Foi no quadro deste novo alinhamento que se assinou o Tratado de Methuen com a Inglaterra (1703). De facto, o rescaldo do envolvimento de Portugal neste grande conflito europeu parece ter sido a consolidação da opção atlântica e da aliança com a Grã-Bretanha, a potência marítima dominante. A grande prioridade foi sempre o Brasil, a defesa das suas rotas e a definição e protecção das suas fronteiras, surgindo a aliança inglesa como o seu corolário natural. Essa escolha essencial foi complementada por uma política de neutralidade face aos grandes conflitos europeus, adoptada de forma mais ou menos continuada desde 1715, o que levou Portugal a não integrar a Quádrupla Aliança e ver-se afastado do Congresso de Cambrai.
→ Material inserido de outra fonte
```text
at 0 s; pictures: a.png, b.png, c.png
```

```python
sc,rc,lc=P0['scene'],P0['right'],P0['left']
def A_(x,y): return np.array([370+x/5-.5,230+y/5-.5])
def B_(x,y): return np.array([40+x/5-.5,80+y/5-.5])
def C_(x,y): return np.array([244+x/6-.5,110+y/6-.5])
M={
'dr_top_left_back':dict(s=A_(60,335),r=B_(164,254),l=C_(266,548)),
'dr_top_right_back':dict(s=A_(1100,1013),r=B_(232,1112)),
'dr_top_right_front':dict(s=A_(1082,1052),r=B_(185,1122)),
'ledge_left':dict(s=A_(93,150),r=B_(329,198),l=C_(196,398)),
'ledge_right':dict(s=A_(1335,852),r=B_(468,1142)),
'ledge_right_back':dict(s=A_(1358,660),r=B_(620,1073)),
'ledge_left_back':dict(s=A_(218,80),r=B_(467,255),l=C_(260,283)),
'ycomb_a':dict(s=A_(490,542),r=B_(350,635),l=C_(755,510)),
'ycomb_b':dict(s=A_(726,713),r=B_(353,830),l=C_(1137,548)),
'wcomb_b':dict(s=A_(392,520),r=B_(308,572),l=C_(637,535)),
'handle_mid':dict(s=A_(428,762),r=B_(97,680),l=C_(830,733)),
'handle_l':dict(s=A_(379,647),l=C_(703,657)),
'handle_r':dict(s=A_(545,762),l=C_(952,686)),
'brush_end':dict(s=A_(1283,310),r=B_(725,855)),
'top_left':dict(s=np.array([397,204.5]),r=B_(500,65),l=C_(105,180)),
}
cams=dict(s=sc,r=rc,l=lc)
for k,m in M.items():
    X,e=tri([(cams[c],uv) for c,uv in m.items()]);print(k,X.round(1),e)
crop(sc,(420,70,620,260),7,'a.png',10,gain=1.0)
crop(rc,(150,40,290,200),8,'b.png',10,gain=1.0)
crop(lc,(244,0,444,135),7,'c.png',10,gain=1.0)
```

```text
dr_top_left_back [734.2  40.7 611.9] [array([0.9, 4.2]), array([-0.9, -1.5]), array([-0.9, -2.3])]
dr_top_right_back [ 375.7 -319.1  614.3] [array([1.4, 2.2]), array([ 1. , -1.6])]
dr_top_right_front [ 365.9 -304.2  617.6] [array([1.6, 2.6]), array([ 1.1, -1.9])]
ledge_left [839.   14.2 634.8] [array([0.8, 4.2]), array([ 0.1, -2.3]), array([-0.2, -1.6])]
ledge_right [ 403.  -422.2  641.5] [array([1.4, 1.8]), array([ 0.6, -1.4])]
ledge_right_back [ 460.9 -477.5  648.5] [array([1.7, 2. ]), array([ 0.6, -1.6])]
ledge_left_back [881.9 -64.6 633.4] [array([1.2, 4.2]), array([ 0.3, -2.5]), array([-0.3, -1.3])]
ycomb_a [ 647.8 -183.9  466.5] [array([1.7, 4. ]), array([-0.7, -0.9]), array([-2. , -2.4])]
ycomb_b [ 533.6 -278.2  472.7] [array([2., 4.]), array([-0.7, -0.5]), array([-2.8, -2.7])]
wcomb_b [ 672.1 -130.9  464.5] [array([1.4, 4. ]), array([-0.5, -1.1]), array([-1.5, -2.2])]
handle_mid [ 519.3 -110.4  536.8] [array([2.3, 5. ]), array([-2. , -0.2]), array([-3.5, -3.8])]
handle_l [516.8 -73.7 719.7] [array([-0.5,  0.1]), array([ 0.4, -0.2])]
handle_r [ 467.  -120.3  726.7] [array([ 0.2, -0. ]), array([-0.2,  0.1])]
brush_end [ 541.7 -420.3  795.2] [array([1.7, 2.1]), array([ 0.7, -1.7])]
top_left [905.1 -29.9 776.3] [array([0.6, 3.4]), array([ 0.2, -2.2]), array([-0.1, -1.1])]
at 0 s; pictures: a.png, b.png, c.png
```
Embora condenada recorrentemente por muitos grandes vultos da época joanina como D. Luís da Cunha, o Conde de Tarouca e Alexandre Gusmão, esta orientação tem de ser encarada como o complemento da aliança inglesa, que contrariava o envolvimento directo nos afastados cenários da diplomacia continental. As relações próximas com o vizinho espanhol, que passaram pelos casamentos cruzados de 1728 mas também pela declaração do estado de guerra em 1735-36 (com o consequente pedido de auxílio aos britânicos) constituíam uma exigência incontornável, tanto por razões de proximidade continental (temor da integração) como pelas implicações da contiguidade territorial no continente sul-americano. Tudo o mais se poderia considerar supérfluo. A excepção foram, precisamente, as relações com o Papado. De facto, o grande investimento joanino em matéria de diplomacia europeia foi a conquista da paridade de tratamento com as outras grandes potências católicas no seu relacionamento com a Santa Sé, à semelhança do que ocorria antes de 1580. Um processo caro e arrastado no tempo. Que passou até por momentos de grande tensão, como a ruptura das relações diplomáticas entre 1728 e 1732, em resultado da recusa da Santa Sé em conceder o barrete cardinalício a Monsenhor Vicente Bichi, que fora núncio na corte portuguesa. Com esta exigência, pretendia D. João V, uma vez mais, equiparar-se às outras cabeças coroadas católicas, às quais tal distinção era conferida quando os núncios terminavam a suas funções. E acabou por conseguir o que queria em 1731. Como triunfante fora o empenho em elevar a capela real à dignidade de igreja e basílica patriarcal em que se empenhou o Marquês de Fontes (1716) e, mais tarde, a atribuição da dignidade cardinalícia ao Patriarca de Lisboa Ocidental (1737). E, também, o reconhecimento do direito de apresentação dos bispos pelo monarca português (1740). Por fim, a atribuição ao monarca português do título de Rei Fidelíssimo (1748) representou o ponto culminante de uma opção diplomática prosseguida com grande persistência durante todo o reinado.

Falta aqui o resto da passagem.